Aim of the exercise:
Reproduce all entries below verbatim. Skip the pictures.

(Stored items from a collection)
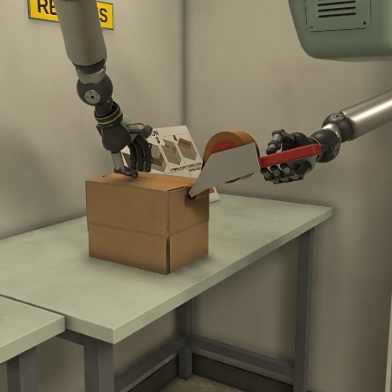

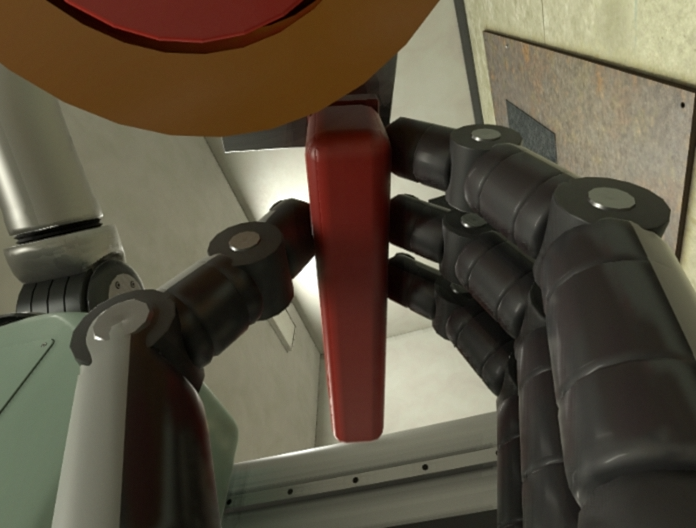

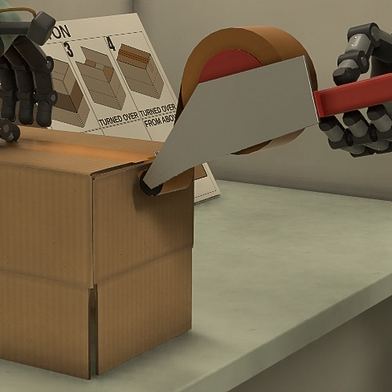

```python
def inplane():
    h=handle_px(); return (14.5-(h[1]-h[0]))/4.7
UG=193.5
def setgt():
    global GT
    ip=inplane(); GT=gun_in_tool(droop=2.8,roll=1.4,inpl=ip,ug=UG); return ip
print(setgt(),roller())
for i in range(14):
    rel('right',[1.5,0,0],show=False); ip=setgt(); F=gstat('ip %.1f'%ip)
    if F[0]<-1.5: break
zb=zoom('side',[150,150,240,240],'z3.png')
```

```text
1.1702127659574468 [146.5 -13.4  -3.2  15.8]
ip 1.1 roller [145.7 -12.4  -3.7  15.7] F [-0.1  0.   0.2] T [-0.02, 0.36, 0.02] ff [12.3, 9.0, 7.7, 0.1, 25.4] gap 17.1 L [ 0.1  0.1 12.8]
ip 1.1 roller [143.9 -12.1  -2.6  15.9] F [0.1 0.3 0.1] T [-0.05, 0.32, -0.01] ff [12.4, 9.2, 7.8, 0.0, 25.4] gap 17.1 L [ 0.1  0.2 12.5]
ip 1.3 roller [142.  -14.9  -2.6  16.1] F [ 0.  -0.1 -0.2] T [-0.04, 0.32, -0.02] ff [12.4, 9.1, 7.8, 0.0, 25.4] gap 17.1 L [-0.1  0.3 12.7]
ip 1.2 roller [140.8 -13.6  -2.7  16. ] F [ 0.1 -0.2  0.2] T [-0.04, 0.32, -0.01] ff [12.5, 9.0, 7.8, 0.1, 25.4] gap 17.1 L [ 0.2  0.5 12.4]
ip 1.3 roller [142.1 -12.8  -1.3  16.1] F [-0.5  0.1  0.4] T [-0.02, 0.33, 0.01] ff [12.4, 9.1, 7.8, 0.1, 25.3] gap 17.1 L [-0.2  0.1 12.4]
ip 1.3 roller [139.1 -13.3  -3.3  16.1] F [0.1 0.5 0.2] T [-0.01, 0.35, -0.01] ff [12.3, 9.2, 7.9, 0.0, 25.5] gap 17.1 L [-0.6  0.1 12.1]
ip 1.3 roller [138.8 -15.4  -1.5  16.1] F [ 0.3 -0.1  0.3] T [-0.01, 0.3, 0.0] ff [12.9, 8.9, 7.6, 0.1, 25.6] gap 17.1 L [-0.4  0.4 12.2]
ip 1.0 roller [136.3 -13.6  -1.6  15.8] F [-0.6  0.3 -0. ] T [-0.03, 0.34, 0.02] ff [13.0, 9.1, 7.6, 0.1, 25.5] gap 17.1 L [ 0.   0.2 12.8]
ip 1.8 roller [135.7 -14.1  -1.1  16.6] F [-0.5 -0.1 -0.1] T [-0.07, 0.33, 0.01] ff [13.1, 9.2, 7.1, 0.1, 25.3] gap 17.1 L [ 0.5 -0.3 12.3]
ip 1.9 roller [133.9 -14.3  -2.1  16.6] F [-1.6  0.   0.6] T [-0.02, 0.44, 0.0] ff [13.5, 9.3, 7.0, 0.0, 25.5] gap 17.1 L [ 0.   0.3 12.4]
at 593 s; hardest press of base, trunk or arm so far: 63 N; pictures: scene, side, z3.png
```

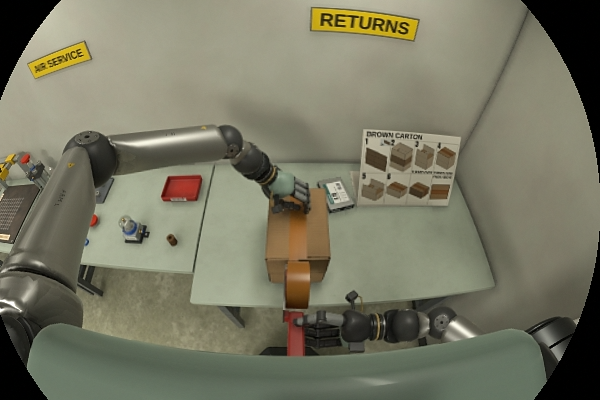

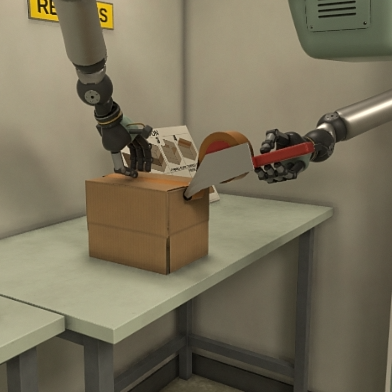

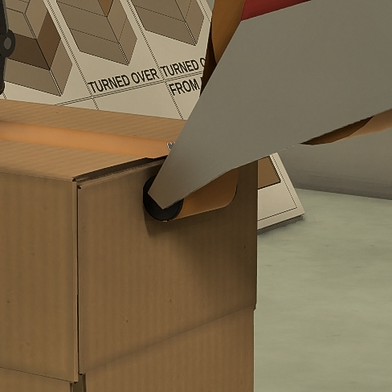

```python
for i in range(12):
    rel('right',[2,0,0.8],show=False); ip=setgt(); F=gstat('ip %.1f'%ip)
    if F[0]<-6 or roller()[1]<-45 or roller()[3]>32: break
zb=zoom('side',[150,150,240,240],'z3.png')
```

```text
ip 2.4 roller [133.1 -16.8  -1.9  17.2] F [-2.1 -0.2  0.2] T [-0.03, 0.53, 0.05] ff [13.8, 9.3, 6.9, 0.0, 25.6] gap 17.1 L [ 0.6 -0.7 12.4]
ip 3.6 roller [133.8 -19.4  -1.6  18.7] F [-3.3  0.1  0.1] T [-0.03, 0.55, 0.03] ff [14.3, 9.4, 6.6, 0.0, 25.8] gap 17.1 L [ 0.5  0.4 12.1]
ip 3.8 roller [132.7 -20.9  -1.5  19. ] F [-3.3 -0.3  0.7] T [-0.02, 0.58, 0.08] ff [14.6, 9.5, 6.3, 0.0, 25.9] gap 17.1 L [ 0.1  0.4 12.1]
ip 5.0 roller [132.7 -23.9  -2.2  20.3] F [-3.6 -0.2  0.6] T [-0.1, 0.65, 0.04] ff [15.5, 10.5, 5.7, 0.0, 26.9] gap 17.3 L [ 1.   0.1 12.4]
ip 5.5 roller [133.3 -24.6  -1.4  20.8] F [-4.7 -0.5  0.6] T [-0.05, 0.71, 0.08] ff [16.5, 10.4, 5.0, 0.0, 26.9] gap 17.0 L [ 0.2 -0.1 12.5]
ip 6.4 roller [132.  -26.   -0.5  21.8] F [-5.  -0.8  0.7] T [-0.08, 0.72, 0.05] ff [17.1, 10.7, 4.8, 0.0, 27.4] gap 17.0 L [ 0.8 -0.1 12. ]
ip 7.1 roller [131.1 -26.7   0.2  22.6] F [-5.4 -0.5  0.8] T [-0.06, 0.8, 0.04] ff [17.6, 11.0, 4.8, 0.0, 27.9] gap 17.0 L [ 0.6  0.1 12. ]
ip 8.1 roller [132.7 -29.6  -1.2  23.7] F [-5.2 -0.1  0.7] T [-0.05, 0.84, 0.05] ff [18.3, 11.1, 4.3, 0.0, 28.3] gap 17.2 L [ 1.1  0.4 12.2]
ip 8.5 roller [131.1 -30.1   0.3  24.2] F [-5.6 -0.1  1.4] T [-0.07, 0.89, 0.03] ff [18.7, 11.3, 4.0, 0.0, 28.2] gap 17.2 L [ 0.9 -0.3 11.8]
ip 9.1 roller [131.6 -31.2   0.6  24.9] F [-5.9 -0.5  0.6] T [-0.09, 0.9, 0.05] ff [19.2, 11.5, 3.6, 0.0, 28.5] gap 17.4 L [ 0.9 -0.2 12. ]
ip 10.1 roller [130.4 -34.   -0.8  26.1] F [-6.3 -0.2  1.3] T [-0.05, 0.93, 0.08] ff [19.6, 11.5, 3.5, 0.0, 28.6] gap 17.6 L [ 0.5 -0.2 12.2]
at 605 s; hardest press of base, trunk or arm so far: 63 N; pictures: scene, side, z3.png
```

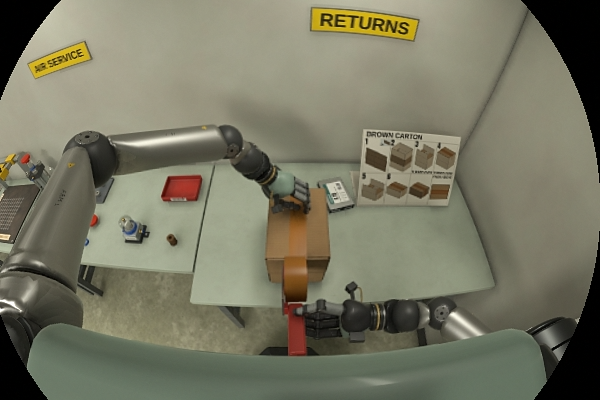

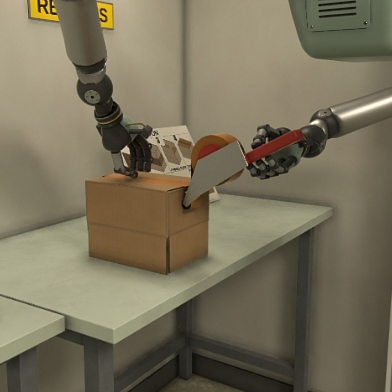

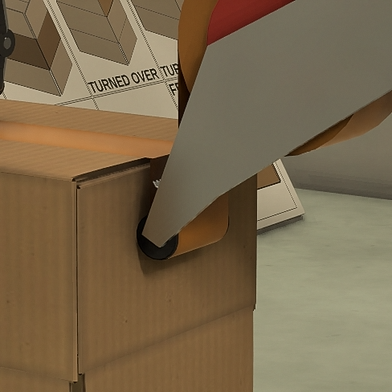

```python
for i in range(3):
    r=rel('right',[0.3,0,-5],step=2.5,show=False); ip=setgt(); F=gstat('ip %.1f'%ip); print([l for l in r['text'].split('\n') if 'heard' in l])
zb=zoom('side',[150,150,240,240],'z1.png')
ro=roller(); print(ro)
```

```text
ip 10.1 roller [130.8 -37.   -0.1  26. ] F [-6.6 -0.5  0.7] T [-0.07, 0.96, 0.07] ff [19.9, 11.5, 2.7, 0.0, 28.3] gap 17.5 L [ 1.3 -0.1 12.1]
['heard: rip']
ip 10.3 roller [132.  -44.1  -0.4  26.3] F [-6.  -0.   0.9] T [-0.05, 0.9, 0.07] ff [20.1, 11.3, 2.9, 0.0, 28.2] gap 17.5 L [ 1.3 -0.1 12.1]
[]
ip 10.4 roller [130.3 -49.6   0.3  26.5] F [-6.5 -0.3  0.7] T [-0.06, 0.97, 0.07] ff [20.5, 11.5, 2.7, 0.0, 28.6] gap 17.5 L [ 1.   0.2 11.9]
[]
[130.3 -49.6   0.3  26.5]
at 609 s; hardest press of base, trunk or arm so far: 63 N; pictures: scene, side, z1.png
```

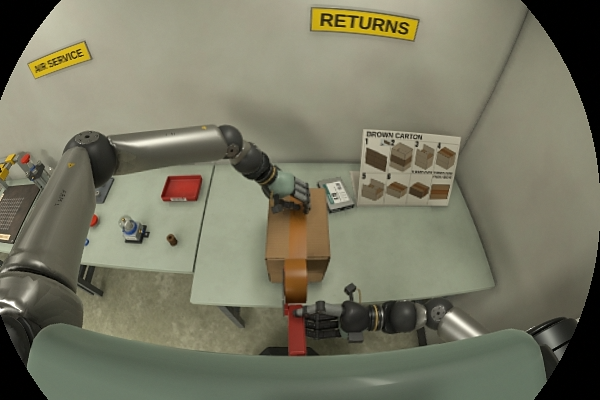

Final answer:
```python
def inplane():
    h=handle_px(); return (14.5-(h[1]-h[0]))/4.7
UG=193.5
def setgt():
    global GT
    ip=inplane(); GT=gun_in_tool(droop=2.8,roll=1.4,inpl=ip,ug=UG); return ip
print(setgt(),roller())
for i in range(14):
    rel('right',[1.5,0,0],show=False); ip=setgt(); F=gstat('ip %.1f'%ip)
    if F[0]<-1.5: break
zb=zoom('side',[150,150,240,240],'z3.png')
```

```text
1.1702127659574468 [146.5 -13.4  -3.2  15.8]
ip 1.1 roller [145.7 -12.4  -3.7  15.7] F [-0.1  0.   0.2] T [-0.02, 0.36, 0.02] ff [12.3, 9.0, 7.7, 0.1, 25.4] gap 17.1 L [ 0.1  0.1 12.8]
ip 1.1 roller [143.9 -12.1  -2.6  15.9] F [0.1 0.3 0.1] T [-0.05, 0.32, -0.01] ff [12.4, 9.2, 7.8, 0.0, 25.4] gap 17.1 L [ 0.1  0.2 12.5]
ip 1.3 roller [142.  -14.9  -2.6  16.1] F [ 0.  -0.1 -0.2] T [-0.04, 0.32, -0.02] ff [12.4, 9.1, 7.8, 0.0, 25.4] gap 17.1 L [-0.1  0.3 12.7]
ip 1.2 roller [140.8 -13.6  -2.7  16. ] F [ 0.1 -0.2  0.2] T [-0.04, 0.32, -0.01] ff [12.5, 9.0, 7.8, 0.1, 25.4] gap 17.1 L [ 0.2  0.5 12.4]
ip 1.3 roller [142.1 -12.8  -1.3  16.1] F [-0.5  0.1  0.4] T [-0.02, 0.33, 0.01] ff [12.4, 9.1, 7.8, 0.1, 25.3] gap 17.1 L [-0.2  0.1 12.4]
ip 1.3 roller [139.1 -13.3  -3.3  16.1] F [0.1 0.5 0.2] T [-0.01, 0.35, -0.01] ff [12.3, 9.2, 7.9, 0.0, 25.5] gap 17.1 L [-0.6  0.1 12.1]
ip 1.3 roller [138.8 -15.4  -1.5  16.1] F [ 0.3 -0.1  0.3] T [-0.01, 0.3, 0.0] ff [12.9, 8.9, 7.6, 0.1, 25.6] gap 17.1 L [-0.4  0.4 12.2]
ip 1.0 roller [136.3 -13.6  -1.6  15.8] F [-0.6  0.3 -0. ] T [-0.03, 0.34, 0.02] ff [13.0, 9.1, 7.6, 0.1, 25.5] gap 17.1 L [ 0.   0.2 12.8]
ip 1.8 roller [135.7 -14.1  -1.1  16.6] F [-0.5 -0.1 -0.1] T [-0.07, 0.33, 0.01] ff [13.1, 9.2, 7.1, 0.1, 25.3] gap 17.1 L [ 0.5 -0.3 12.3]
ip 1.9 roller [133.9 -14.3  -2.1  16.6] F [-1.6  0.   0.6] T [-0.02, 0.44, 0.0] ff [13.5, 9.3, 7.0, 0.0, 25.5] gap 17.1 L [ 0.   0.3 12.4]
at 593 s; hardest press of base, trunk or arm so far: 63 N; pictures: scene, side, z3.png
```




```python
for i in range(12):
    rel('right',[2,0,0.8],show=False); ip=setgt(); F=gstat('ip %.1f'%ip)
    if F[0]<-6 or roller()[1]<-45 or roller()[3]>32: break
zb=zoom('side',[150,150,240,240],'z3.png')
```

```text
ip 2.4 roller [133.1 -16.8  -1.9  17.2] F [-2.1 -0.2  0.2] T [-0.03, 0.53, 0.05] ff [13.8, 9.3, 6.9, 0.0, 25.6] gap 17.1 L [ 0.6 -0.7 12.4]
ip 3.6 roller [133.8 -19.4  -1.6  18.7] F [-3.3  0.1  0.1] T [-0.03, 0.55, 0.03] ff [14.3, 9.4, 6.6, 0.0, 25.8] gap 17.1 L [ 0.5  0.4 12.1]
ip 3.8 roller [132.7 -20.9  -1.5  19. ] F [-3.3 -0.3  0.7] T [-0.02, 0.58, 0.08] ff [14.6, 9.5, 6.3, 0.0, 25.9] gap 17.1 L [ 0.1  0.4 12.1]
ip 5.0 roller [132.7 -23.9  -2.2  20.3] F [-3.6 -0.2  0.6] T [-0.1, 0.65, 0.04] ff [15.5, 10.5, 5.7, 0.0, 26.9] gap 17.3 L [ 1.   0.1 12.4]
ip 5.5 roller [133.3 -24.6  -1.4  20.8] F [-4.7 -0.5  0.6] T [-0.05, 0.71, 0.08] ff [16.5, 10.4, 5.0, 0.0, 26.9] gap 17.0 L [ 0.2 -0.1 12.5]
ip 6.4 roller [132.  -26.   -0.5  21.8] F [-5.  -0.8  0.7] T [-0.08, 0.72, 0.05] ff [17.1, 10.7, 4.8, 0.0, 27.4] gap 17.0 L [ 0.8 -0.1 12. ]
ip 7.1 roller [131.1 -26.7   0.2  22.6] F [-5.4 -0.5  0.8] T [-0.06, 0.8, 0.04] ff [17.6, 11.0, 4.8, 0.0, 27.9] gap 17.0 L [ 0.6  0.1 12. ]
ip 8.1 roller [132.7 -29.6  -1.2  23.7] F [-5.2 -0.1  0.7] T [-0.05, 0.84, 0.05] ff [18.3, 11.1, 4.3, 0.0, 28.3] gap 17.2 L [ 1.1  0.4 12.2]
ip 8.5 roller [131.1 -30.1   0.3  24.2] F [-5.6 -0.1  1.4] T [-0.07, 0.89, 0.03] ff [18.7, 11.3, 4.0, 0.0, 28.2] gap 17.2 L [ 0.9 -0.3 11.8]
ip 9.1 roller [131.6 -31.2   0.6  24.9] F [-5.9 -0.5  0.6] T [-0.09, 0.9, 0.05] ff [19.2, 11.5, 3.6, 0.0, 28.5] gap 17.4 L [ 0.9 -0.2 12. ]
ip 10.1 roller [130.4 -34.   -0.8  26.1] F [-6.3 -0.2  1.3] T [-0.05, 0.93, 0.08] ff [19.6, 11.5, 3.5, 0.0, 28.6] gap 17.6 L [ 0.5 -0.2 12.2]
at 605 s; hardest press of base, trunk or arm so far: 63 N; pictures: scene, side, z3.png
```




```python
for i in range(3):
    r=rel('right',[0.3,0,-5],step=2.5,show=False); ip=setgt(); F=gstat('ip %.1f'%ip); print([l for l in r['text'].split('\n') if 'heard' in l])
zb=zoom('side',[150,150,240,240],'z1.png')
ro=roller(); print(ro)
```

```text
ip 10.1 roller [130.8 -37.   -0.1  26. ] F [-6.6 -0.5  0.7] T [-0.07, 0.96, 0.07] ff [19.9, 11.5, 2.7, 0.0, 28.3] gap 17.5 L [ 1.3 -0.1 12.1]
['heard: rip']
ip 10.3 roller [132.  -44.1  -0.4  26.3] F [-6.  -0.   0.9] T [-0.05, 0.9, 0.07] ff [20.1, 11.3, 2.9, 0.0, 28.2] gap 17.5 L [ 1.3 -0.1 12.1]
[]
ip 10.4 roller [130.3 -49.6   0.3  26.5] F [-6.5 -0.3  0.7] T [-0.06, 0.97, 0.07] ff [20.5, 11.5, 2.7, 0.0, 28.6] gap 17.5 L [ 1.   0.2 11.9]
[]
[130.3 -49.6   0.3  26.5]
at 609 s; hardest press of base, trunk or arm so far: 63 N; pictures: scene, side, z1.png
```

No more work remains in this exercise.